The equation has been extended to incorporate the effect of additional risk factors. The model takes account of breast density on mammography, in addition to other information that could be obtained by questionnaire:
The researchers carried out a series of mathematical calculations to estimate how specific individual risk factors would contribute to lifetime risk of breast cancers; these calculations were based on the assumption that all of the risk data would be available.
They estimated women in the lowest risk category would have a 2.8% lifetime risk of breast cancer, and that women in the highest risk category would have a 30.6% lifetime risk.
In terms of the general population, they estimated that around 1 in 7 women would be defined as having moderate risk of breast cancer (lifetime risk of 17 to 29%).
Only around 1 in 100 women would be in the highest risk category (above 30%).
The researchers then looked at how accurately the tool could predict risk if there was missing data. For example, if there was no mammography or genetic data available. So, if you only had questionnaire-based risk factor information and no data on family history, nearly all women would be classed as low population-level risk (around 11.5% lifetime risk) with only 3% of women categorised as moderate risk (17 to 29% lifetime risk).
If you do have mammography and genetic data available then the tool becomes more precise. With this information it is estimated 84% of women would be classed as low risk, 15% moderate risk and 1% high risk.
The researchers concluded: "This comprehensive model should enable high levels of [breast cancer] risk stratification in the general population and women with family history, and facilitate individualized, informed decision-making on prevention therapies and screening.”
This is a valuable study which shows how putting different genetic and risk factor data into a prediction equation could help us understand how likely a woman is to develop breast cancer.
However, the equation only provides a detailed risk estimate if there is a complete set of data, including genetic and mammography data.
If there is only limited data available, such as a woman's responses to questions about risk factors like body mass index and alcohol intake, the tool becomes much less reliable.
This leads to a number of practical issues.
Many women are not going to have genetic or mammography data available. Also, as the researchers themselves say, inputting all of this individual risk factor information into the model would take time (and money). It is not something that could be done during a single GP appointment.

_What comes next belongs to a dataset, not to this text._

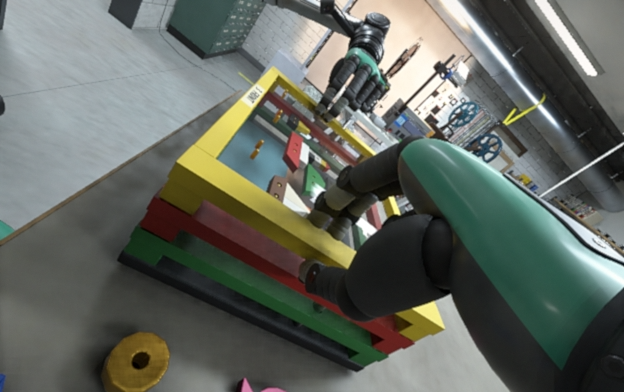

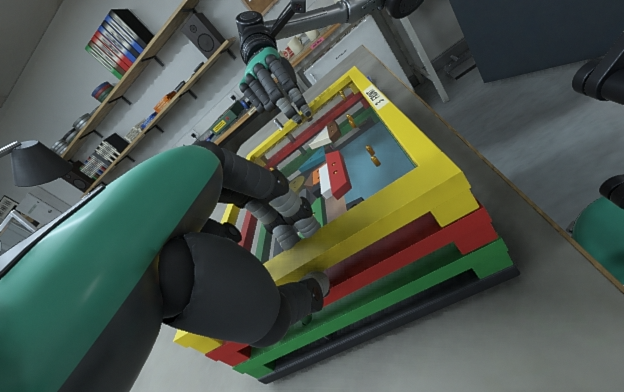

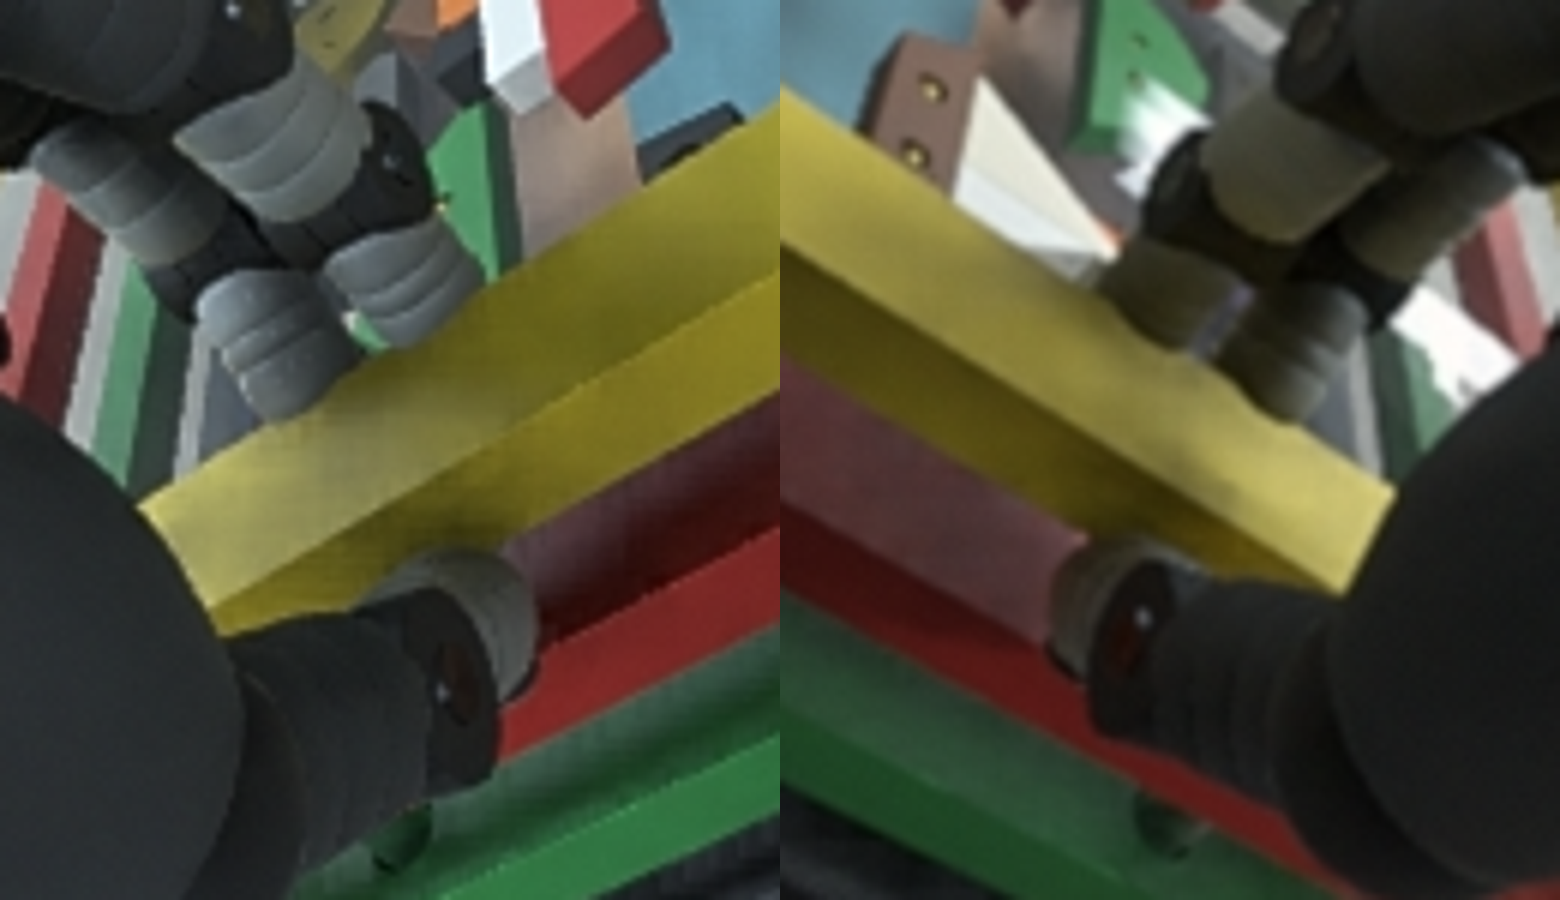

Even with practical issues aside and all data available, the model is based on assumptions of the extent to which particular factors increase risk (such as combination of a certain number of SNPs). Risk could also be influenced by other genetic or medical factors that aren't in the model. So at best the model can still only estimate risk.
You'd also need to consider who this model would be used for – for example whether you would invite all women to be assessed and at what age. Then there is the potential harm that could arise from telling women their risk of breast cancer – when this is only a possibility. Even among the women in the moderate and high-risk groups, many would still never develop breast cancer in their lifetime.
Overall it is far too early to suggest a new predictive test for breast cancer is on the horizon.